バイロンはハーブの種類も気になったが、お茶を入れるマーベリックの姿を見て何やらその胸中に不可思議なものも浮かんだ。
『この人はどうやって生きているんだろう……』
マーベリックはレイドル侯爵の執事という肩書だが、実際は情報を集めるスパイである。複数の手下を使い分けて市井で起こる出来事に目を光らせている。一見すれば普通の執事に見えるのだろうが、その実態は暗殺もいとわぬ厳しいものがある。端正な顔立ちだが、時折見せるマーベリックの爬虫類のような目つきは空恐ろしい……
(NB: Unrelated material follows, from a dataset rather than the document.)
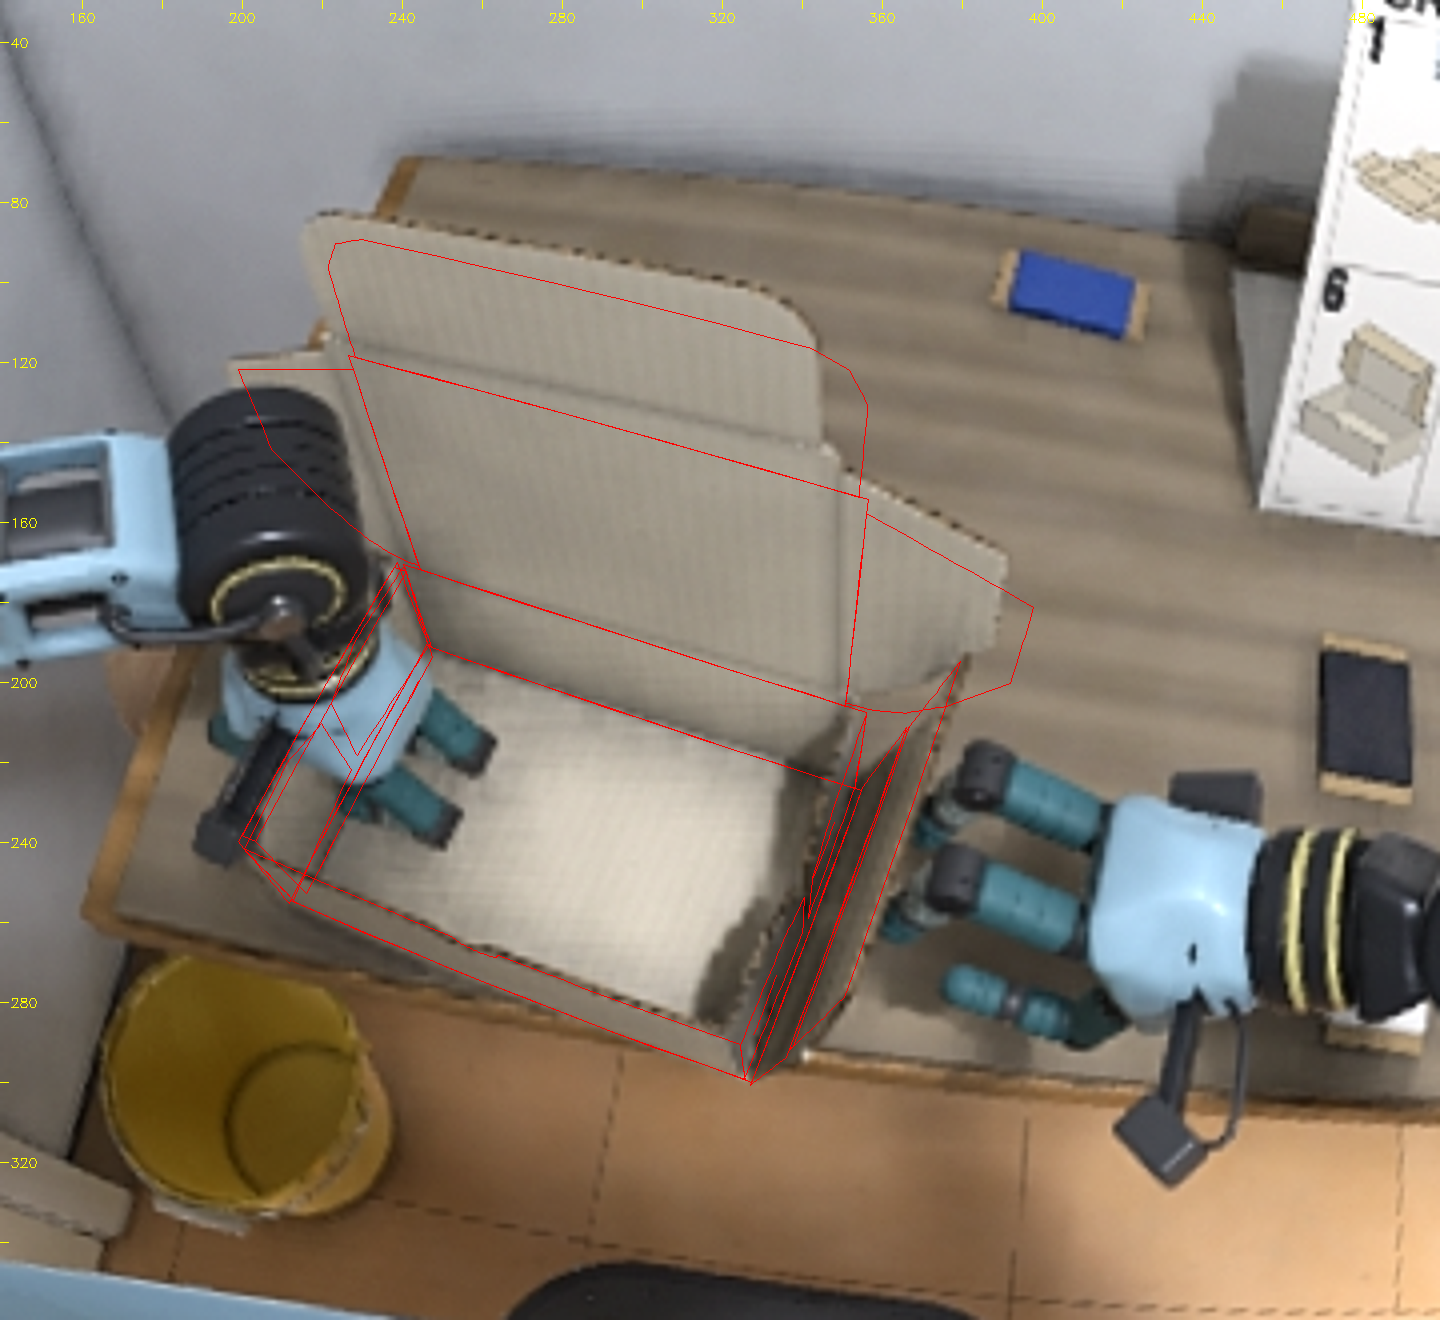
『……詮索しても……意味がないだろうし……余計なことを聞いても、答えないだろうな……』
バイロンがそう思った時である、マーベリックが湯気の立つティーカップをバイロンに渡した。
「今週の報告を聞こう」
バイロンはかぐわしい複雑な香りを楽しむと口をつけずに第四宮での出来事を話し出した。
*
「そうか執事長のポストを巡ってうごきがあるか……」
バイロンは自分の眼で見た話とリンジーの集めた話を合わせて、共通する部分をまとめた。
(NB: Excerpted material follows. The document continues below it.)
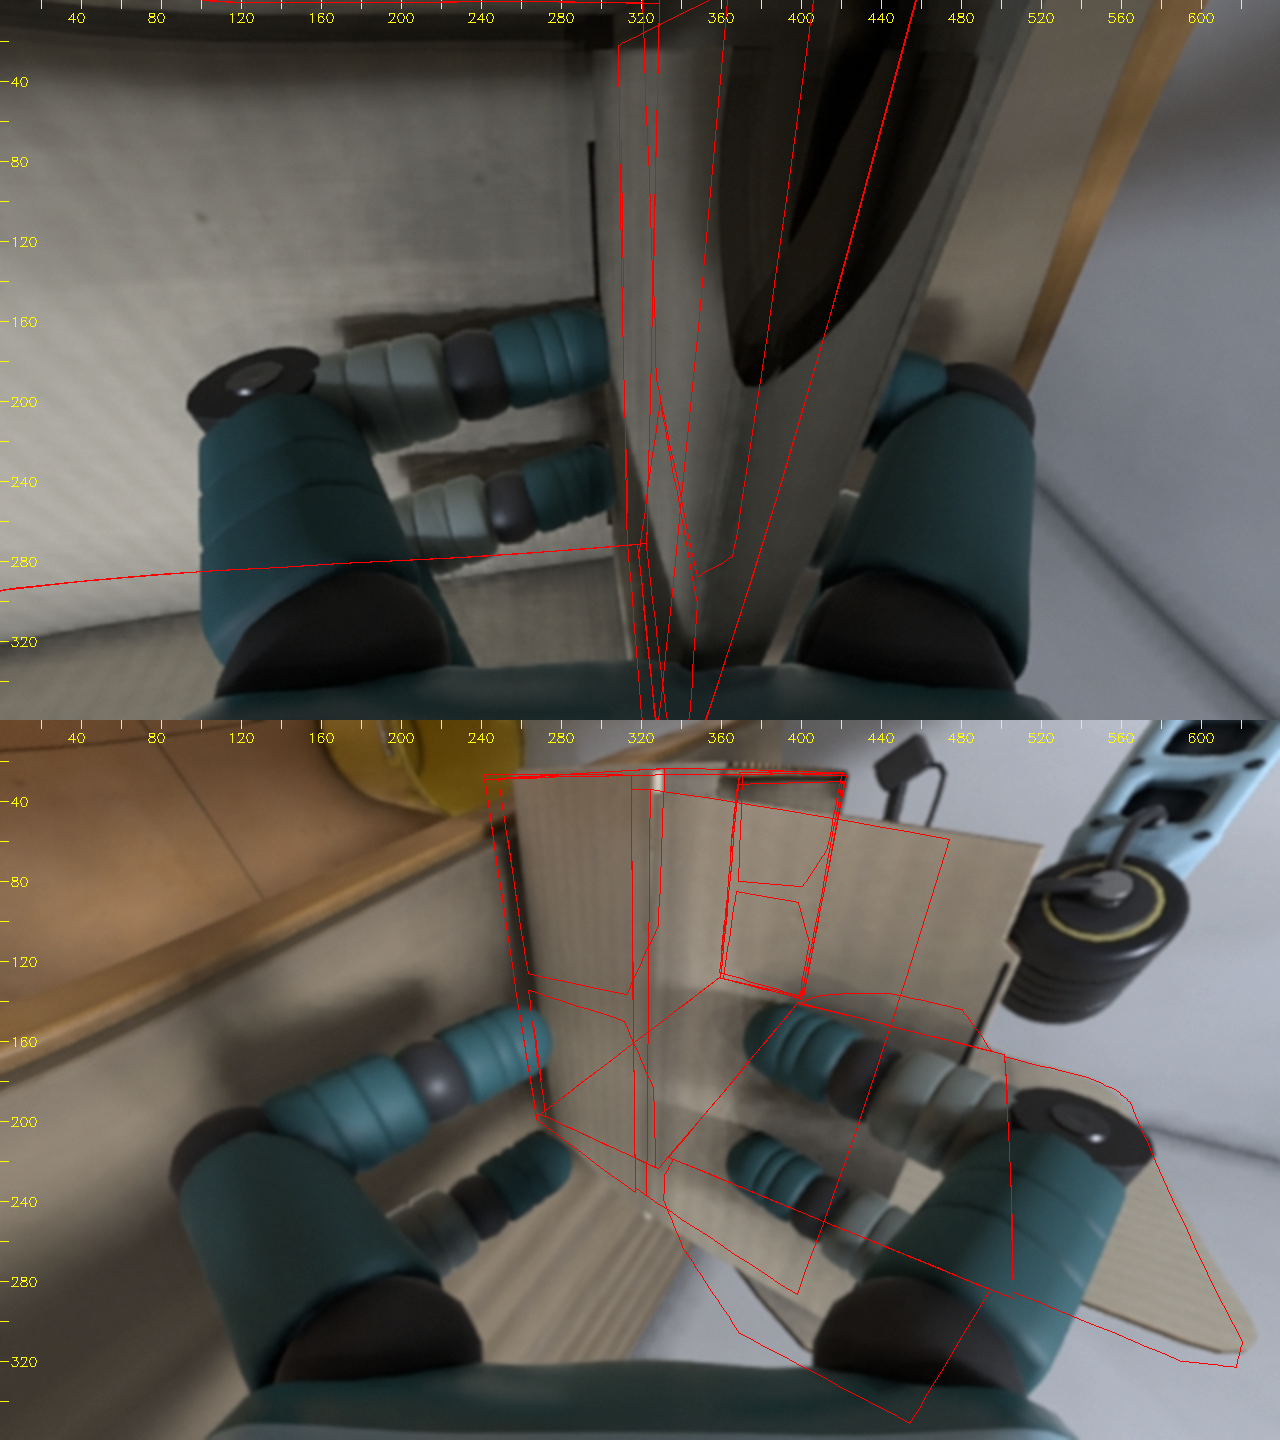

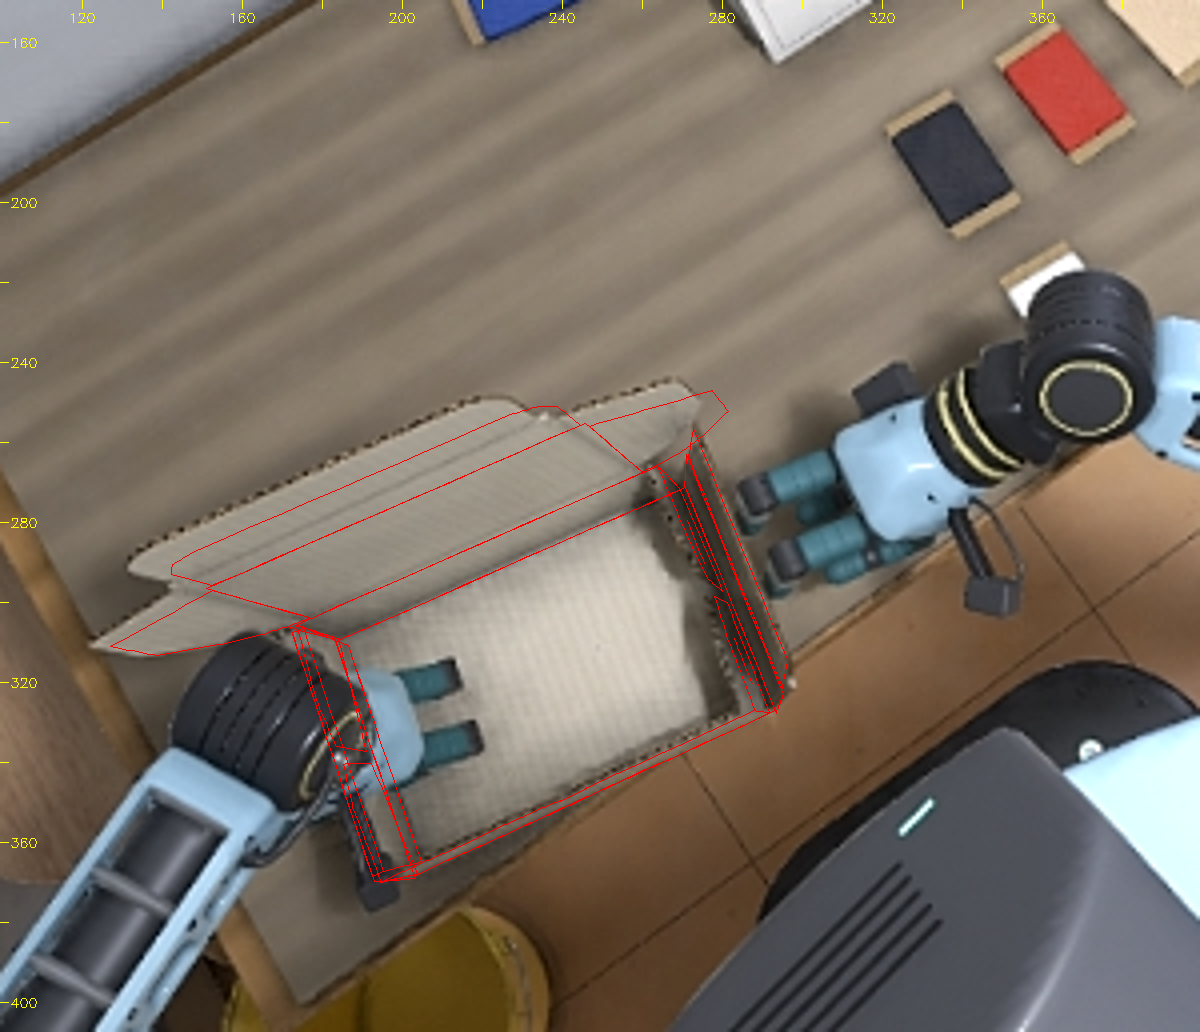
「第一宮の宮長が更迭されたわ、現在は第二宮と第三宮の宮長が次の執事長のポストを狙って選挙の準備をするみたい。第一宮のバトラーとメイドたちはロナウドさんが更迭されたこともあり選挙自体に参加できないみたいよ。」
バイロンはお茶をすすると話を続けた。
「なんでも新しい付け届けに対する汚職が明らかになったみたいで第一宮の連中は投票権が凍結されるみたい……」
思った以上に確かな情報をつかんでいるバイロンの報告にマーベリックは多少驚いた。
「なかなか調べているようだな……」
「宮の中ではメイドたちが選挙になるって騒いでるから、嫌でもその手の話は耳に入るわ」
「そうか……」
マーベリックはそう言うと部屋に隣接した厨房に向かった。そして間をおかずして銀製のトレーを持って戻ってきた。
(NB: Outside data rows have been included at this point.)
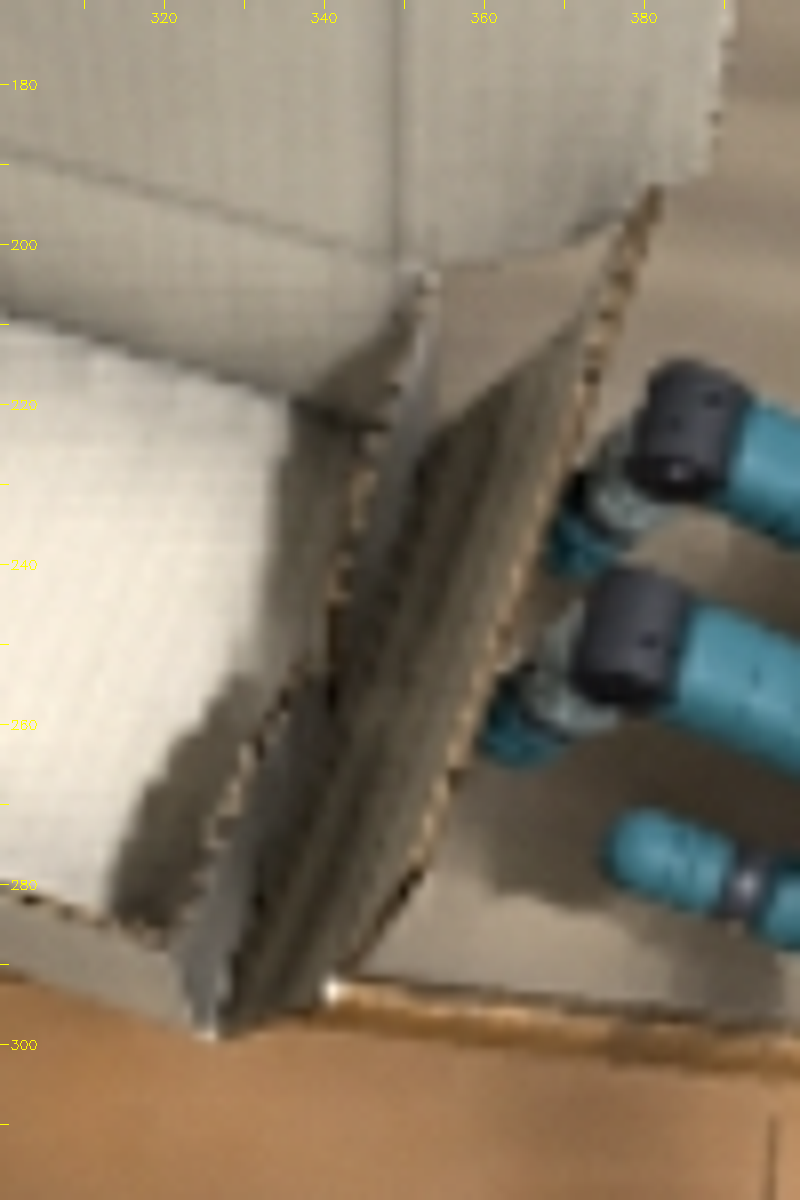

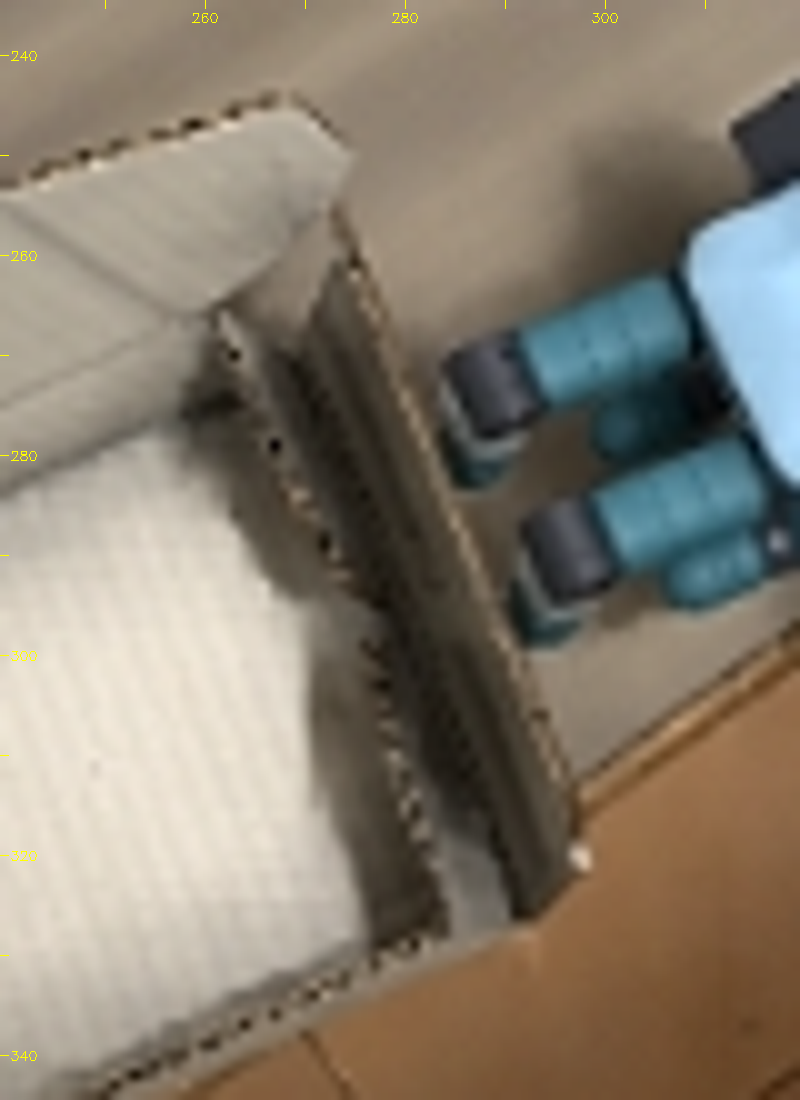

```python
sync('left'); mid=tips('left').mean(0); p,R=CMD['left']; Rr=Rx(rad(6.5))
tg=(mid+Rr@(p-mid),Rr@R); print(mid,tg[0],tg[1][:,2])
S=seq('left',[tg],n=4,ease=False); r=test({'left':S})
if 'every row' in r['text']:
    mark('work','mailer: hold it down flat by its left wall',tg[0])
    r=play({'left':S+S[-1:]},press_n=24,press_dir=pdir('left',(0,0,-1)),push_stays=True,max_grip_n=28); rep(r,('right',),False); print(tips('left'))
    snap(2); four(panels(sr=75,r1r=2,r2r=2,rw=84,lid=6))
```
バイロンはトレーの上に乗ったモノを見てその眼を大きく見開いた。
『……これ……シュークリーム?……』
ダリスの都ではシュークリームを売る店はどこにでもある。それゆえバイロンもいくつかの店で食した経験があった。だがトレーの上に鎮座したそれは普通のシュークリームの形状とは異なっていた。小判のような楕円形で、その上からチョコレートがかかっている……
バイロンがいつになく真剣な表情をみせてそれに手を伸ばそうとするとマーベリックはトレーを手元にひいた。
「エクレアは報告が終わってからだ」
マーベリックが勝ち誇ったようにニヤリと嗤うと、バイロンはマーベリックを睨み付けた。